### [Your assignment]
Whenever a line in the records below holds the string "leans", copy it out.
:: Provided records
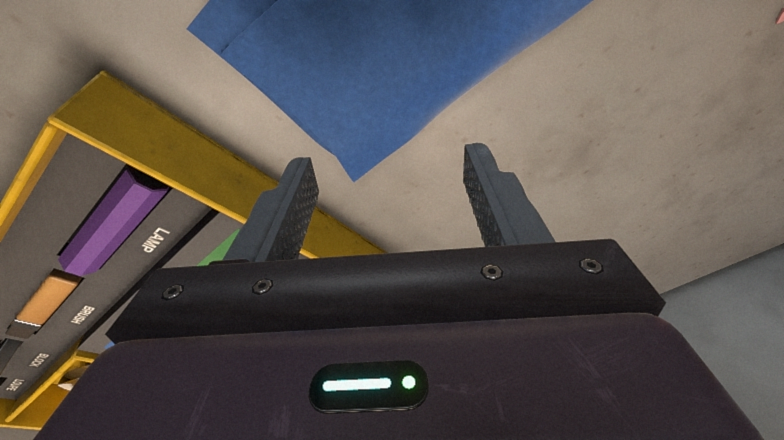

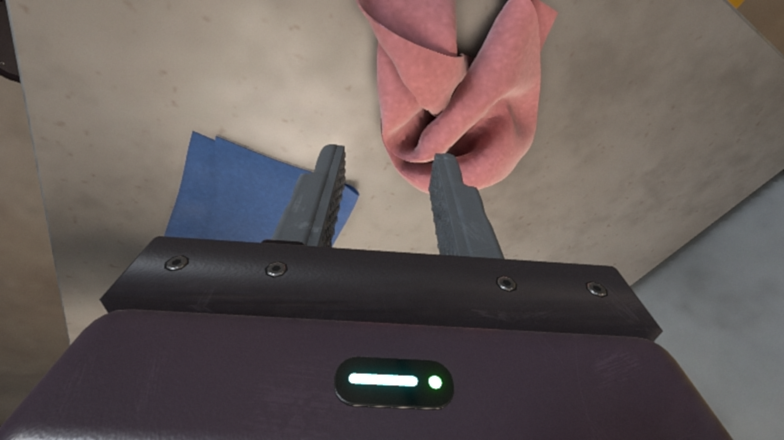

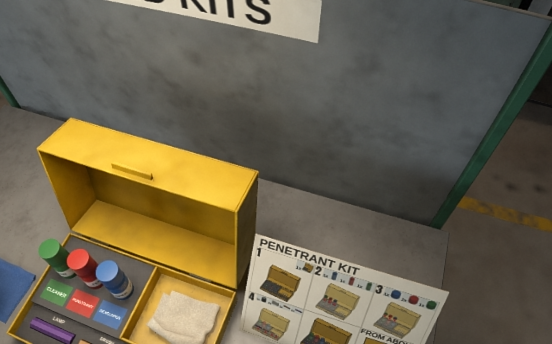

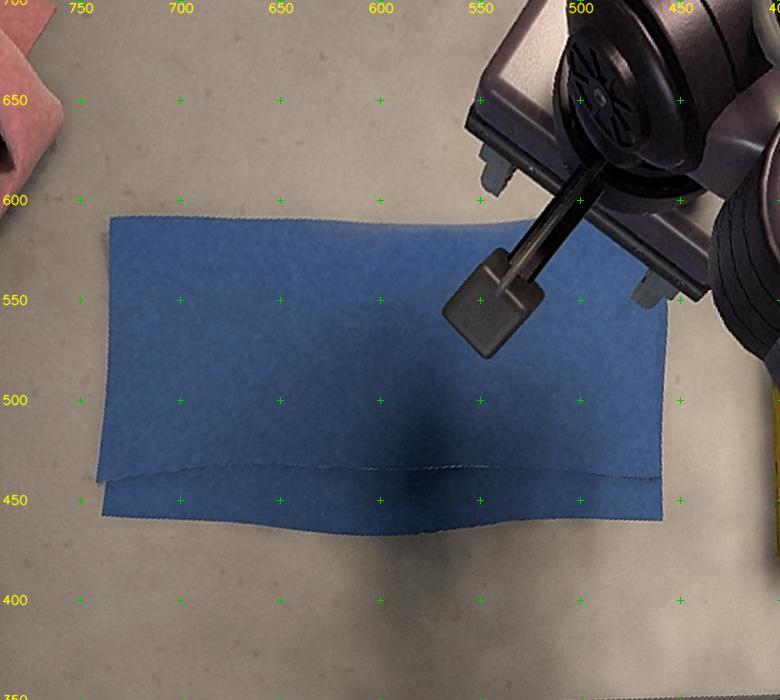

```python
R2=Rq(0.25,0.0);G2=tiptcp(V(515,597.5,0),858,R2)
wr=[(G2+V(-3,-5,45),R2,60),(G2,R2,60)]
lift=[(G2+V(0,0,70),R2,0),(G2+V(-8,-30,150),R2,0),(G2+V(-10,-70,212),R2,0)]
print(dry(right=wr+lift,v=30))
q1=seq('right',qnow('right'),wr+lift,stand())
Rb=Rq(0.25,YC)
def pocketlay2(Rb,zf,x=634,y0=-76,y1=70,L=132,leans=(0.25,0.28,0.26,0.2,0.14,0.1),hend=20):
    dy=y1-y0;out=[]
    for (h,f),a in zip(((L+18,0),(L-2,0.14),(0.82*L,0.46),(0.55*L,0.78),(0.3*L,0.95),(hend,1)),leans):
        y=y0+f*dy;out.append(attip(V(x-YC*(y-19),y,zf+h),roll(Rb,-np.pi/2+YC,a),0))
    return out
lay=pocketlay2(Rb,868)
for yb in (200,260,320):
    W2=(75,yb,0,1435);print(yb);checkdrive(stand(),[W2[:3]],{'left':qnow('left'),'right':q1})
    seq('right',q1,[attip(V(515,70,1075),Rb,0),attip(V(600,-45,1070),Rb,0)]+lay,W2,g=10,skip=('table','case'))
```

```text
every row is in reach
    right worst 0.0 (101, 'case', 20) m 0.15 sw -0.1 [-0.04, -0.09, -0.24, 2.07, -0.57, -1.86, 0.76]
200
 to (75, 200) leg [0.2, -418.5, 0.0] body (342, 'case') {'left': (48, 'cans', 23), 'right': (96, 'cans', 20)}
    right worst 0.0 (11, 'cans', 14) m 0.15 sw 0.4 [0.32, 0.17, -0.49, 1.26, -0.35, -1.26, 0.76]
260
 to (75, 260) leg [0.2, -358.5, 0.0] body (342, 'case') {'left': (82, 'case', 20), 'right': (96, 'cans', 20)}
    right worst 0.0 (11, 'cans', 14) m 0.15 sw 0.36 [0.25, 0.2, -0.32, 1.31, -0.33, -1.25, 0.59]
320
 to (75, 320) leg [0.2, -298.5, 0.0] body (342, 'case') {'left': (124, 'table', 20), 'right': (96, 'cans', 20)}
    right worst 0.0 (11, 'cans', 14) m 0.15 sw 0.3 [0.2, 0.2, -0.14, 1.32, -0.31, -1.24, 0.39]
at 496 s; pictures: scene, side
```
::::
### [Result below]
def pocketlay2(Rb,zf,x=634,y0=-76,y1=70,L=132,leans=(0.25,0.28,0.26,0.2,0.14,0.1),hend=20):
    for (h,f),a in zip(((L+18,0),(L-2,0.14),(0.82*L,0.46),(0.55*L,0.78),(0.3*L,0.95),(hend,1)),leans):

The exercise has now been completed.